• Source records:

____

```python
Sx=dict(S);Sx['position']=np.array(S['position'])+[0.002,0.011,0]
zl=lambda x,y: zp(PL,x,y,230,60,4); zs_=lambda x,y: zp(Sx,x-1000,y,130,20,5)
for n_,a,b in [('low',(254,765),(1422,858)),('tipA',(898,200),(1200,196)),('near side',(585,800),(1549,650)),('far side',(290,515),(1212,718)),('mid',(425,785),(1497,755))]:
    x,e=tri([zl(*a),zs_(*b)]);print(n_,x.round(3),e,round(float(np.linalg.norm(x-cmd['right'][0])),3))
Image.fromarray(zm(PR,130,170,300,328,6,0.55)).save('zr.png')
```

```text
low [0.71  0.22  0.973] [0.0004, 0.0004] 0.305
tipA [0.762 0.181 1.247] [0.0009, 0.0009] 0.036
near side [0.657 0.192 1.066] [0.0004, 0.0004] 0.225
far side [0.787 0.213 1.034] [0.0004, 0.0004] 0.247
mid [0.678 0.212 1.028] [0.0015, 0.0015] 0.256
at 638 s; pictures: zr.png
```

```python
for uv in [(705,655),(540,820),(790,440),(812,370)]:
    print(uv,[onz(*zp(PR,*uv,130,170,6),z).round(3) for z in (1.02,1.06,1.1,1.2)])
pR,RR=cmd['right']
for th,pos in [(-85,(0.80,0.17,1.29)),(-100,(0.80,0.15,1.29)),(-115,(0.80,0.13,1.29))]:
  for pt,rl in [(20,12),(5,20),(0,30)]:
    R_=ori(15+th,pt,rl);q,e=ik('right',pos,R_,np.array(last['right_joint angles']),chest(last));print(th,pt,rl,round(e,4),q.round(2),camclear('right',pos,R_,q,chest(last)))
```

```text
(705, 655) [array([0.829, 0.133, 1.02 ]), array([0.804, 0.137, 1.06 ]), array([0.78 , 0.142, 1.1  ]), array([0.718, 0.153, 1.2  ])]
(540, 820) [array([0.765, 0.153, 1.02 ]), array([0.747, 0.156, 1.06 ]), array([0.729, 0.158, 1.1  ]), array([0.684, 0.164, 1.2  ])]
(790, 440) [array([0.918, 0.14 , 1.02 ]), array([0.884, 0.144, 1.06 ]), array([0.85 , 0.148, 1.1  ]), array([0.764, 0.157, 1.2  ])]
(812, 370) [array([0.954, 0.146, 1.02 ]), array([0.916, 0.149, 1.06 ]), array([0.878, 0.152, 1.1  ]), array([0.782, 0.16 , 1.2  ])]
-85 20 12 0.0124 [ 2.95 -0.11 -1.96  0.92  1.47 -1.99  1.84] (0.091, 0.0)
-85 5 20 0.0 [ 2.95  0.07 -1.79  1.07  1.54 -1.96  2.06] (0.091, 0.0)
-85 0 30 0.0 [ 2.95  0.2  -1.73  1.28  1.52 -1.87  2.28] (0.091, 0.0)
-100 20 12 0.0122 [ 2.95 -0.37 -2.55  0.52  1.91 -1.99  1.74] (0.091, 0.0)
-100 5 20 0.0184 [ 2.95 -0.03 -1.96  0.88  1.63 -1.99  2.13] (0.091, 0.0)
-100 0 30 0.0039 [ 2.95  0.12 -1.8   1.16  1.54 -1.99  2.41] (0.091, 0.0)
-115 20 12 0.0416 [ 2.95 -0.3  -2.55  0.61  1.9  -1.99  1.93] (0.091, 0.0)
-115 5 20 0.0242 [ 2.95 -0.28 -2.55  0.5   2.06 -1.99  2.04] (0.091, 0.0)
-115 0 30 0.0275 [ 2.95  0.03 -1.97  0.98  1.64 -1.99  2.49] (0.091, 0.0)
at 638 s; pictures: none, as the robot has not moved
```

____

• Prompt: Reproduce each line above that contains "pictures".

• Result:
at 638 s; pictures: zr.png
at 638 s; pictures: none, as the robot has not moved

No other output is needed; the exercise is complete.